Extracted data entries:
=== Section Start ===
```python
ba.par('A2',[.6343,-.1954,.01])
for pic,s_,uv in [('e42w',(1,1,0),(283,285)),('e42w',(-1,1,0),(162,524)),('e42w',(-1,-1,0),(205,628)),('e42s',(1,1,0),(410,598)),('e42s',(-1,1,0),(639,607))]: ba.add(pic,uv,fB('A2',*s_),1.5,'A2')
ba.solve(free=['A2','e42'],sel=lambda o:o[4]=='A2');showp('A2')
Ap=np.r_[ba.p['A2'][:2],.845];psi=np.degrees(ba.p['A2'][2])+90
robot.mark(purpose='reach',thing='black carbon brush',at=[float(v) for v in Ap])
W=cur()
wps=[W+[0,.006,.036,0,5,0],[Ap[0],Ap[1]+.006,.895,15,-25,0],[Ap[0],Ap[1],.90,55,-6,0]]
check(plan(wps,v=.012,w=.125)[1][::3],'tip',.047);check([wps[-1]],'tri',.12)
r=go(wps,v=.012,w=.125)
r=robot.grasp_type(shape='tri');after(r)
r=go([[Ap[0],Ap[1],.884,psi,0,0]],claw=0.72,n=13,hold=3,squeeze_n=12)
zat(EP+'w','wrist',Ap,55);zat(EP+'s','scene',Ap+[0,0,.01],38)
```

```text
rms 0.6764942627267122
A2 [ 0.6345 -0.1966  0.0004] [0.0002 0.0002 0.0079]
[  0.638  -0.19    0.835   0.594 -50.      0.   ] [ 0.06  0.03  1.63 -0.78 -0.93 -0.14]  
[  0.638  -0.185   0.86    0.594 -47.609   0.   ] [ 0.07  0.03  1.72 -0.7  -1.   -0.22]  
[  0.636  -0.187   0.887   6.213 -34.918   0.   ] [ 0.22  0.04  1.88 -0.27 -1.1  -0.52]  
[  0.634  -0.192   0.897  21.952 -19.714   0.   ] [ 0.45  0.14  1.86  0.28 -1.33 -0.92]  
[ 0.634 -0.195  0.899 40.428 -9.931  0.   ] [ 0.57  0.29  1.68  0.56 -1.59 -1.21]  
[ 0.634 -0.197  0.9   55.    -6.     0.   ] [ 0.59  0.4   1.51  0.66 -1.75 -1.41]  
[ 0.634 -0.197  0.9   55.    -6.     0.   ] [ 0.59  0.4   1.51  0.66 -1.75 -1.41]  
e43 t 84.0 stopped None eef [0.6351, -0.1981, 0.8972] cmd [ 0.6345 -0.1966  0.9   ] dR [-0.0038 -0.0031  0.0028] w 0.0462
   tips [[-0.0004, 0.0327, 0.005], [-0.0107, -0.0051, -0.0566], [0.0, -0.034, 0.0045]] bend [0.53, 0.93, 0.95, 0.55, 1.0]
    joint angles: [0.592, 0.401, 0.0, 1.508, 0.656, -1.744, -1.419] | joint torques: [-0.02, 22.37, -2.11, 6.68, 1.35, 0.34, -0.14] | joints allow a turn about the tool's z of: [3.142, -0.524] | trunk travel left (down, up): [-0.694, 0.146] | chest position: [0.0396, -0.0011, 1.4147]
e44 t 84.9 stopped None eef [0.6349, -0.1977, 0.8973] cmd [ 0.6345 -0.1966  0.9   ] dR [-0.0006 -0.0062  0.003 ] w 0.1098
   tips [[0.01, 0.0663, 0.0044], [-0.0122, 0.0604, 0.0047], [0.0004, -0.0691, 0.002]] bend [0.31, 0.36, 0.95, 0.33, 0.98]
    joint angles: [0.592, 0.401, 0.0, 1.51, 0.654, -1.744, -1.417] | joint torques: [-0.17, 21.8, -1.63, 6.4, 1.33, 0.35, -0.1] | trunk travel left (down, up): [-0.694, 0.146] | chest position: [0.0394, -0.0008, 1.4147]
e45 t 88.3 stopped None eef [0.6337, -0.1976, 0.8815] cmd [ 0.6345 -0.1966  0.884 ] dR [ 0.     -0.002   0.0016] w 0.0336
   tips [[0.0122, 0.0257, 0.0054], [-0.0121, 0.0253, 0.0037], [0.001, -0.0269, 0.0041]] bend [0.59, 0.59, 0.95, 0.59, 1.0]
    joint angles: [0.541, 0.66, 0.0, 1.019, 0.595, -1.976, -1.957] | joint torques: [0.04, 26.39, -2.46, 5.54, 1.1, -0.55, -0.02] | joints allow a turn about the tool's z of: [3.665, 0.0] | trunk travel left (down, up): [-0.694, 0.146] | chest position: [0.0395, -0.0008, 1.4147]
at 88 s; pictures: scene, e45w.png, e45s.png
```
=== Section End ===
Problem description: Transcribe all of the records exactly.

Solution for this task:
```python
ba.par('A2',[.6343,-.1954,.01])
for pic,s_,uv in [('e42w',(1,1,0),(283,285)),('e42w',(-1,1,0),(162,524)),('e42w',(-1,-1,0),(205,628)),('e42s',(1,1,0),(410,598)),('e42s',(-1,1,0),(639,607))]: ba.add(pic,uv,fB('A2',*s_),1.5,'A2')
ba.solve(free=['A2','e42'],sel=lambda o:o[4]=='A2');showp('A2')
Ap=np.r_[ba.p['A2'][:2],.845];psi=np.degrees(ba.p['A2'][2])+90
robot.mark(purpose='reach',thing='black carbon brush',at=[float(v) for v in Ap])
W=cur()
wps=[W+[0,.006,.036,0,5,0],[Ap[0],Ap[1]+.006,.895,15,-25,0],[Ap[0],Ap[1],.90,55,-6,0]]
check(plan(wps,v=.012,w=.125)[1][::3],'tip',.047);check([wps[-1]],'tri',.12)
r=go(wps,v=.012,w=.125)
r=robot.grasp_type(shape='tri');after(r)
r=go([[Ap[0],Ap[1],.884,psi,0,0]],claw=0.72,n=13,hold=3,squeeze_n=12)
zat(EP+'w','wrist',Ap,55);zat(EP+'s','scene',Ap+[0,0,.01],38)
```

```text
rms 0.6764942627267122
A2 [ 0.6345 -0.1966  0.0004] [0.0002 0.0002 0.0079]
[  0.638  -0.19    0.835   0.594 -50.      0.   ] [ 0.06  0.03  1.63 -0.78 -0.93 -0.14]  
[  0.638  -0.185   0.86    0.594 -47.609   0.   ] [ 0.07  0.03  1.72 -0.7  -1.   -0.22]  
[  0.636  -0.187   0.887   6.213 -34.918   0.   ] [ 0.22  0.04  1.88 -0.27 -1.1  -0.52]  
[  0.634  -0.192   0.897  21.952 -19.714   0.   ] [ 0.45  0.14  1.86  0.28 -1.33 -0.92]  
[ 0.634 -0.195  0.899 40.428 -9.931  0.   ] [ 0.57  0.29  1.68  0.56 -1.59 -1.21]  
[ 0.634 -0.197  0.9   55.    -6.     0.   ] [ 0.59  0.4   1.51  0.66 -1.75 -1.41]  
[ 0.634 -0.197  0.9   55.    -6.     0.   ] [ 0.59  0.4   1.51  0.66 -1.75 -1.41]  
e43 t 84.0 stopped None eef [0.6351, -0.1981, 0.8972] cmd [ 0.6345 -0.1966  0.9   ] dR [-0.0038 -0.0031  0.0028] w 0.0462
   tips [[-0.0004, 0.0327, 0.005], [-0.0107, -0.0051, -0.0566], [0.0, -0.034, 0.0045]] bend [0.53, 0.93, 0.95, 0.55, 1.0]
    joint angles: [0.592, 0.401, 0.0, 1.508, 0.656, -1.744, -1.419] | joint torques: [-0.02, 22.37, -2.11, 6.68, 1.35, 0.34, -0.14] | joints allow a turn about the tool's z of: [3.142, -0.524] | trunk travel left (down, up): [-0.694, 0.146] | chest position: [0.0396, -0.0011, 1.4147]
e44 t 84.9 stopped None eef [0.6349, -0.1977, 0.8973] cmd [ 0.6345 -0.1966  0.9   ] dR [-0.0006 -0.0062  0.003 ] w 0.1098
   tips [[0.01, 0.0663, 0.0044], [-0.0122, 0.0604, 0.0047], [0.0004, -0.0691, 0.002]] bend [0.31, 0.36, 0.95, 0.33, 0.98]
    joint angles: [0.592, 0.401, 0.0, 1.51, 0.654, -1.744, -1.417] | joint torques: [-0.17, 21.8, -1.63, 6.4, 1.33, 0.35, -0.1] | trunk travel left (down, up): [-0.694, 0.146] | chest position: [0.0394, -0.0008, 1.4147]
e45 t 88.3 stopped None eef [0.6337, -0.1976, 0.8815] cmd [ 0.6345 -0.1966  0.884 ] dR [ 0.     -0.002   0.0016] w 0.0336
   tips [[0.0122, 0.0257, 0.0054], [-0.0121, 0.0253, 0.0037], [0.001, -0.0269, 0.0041]] bend [0.59, 0.59, 0.95, 0.59, 1.0]
    joint angles: [0.541, 0.66, 0.0, 1.019, 0.595, -1.976, -1.957] | joint torques: [0.04, 26.39, -2.46, 5.54, 1.1, -0.55, -0.02] | joints allow a turn about the tool's z of: [3.665, 0.0] | trunk travel left (down, up): [-0.694, 0.146] | chest position: [0.0395, -0.0008, 1.4147]
at 88 s; pictures: scene, e45w.png, e45s.png
```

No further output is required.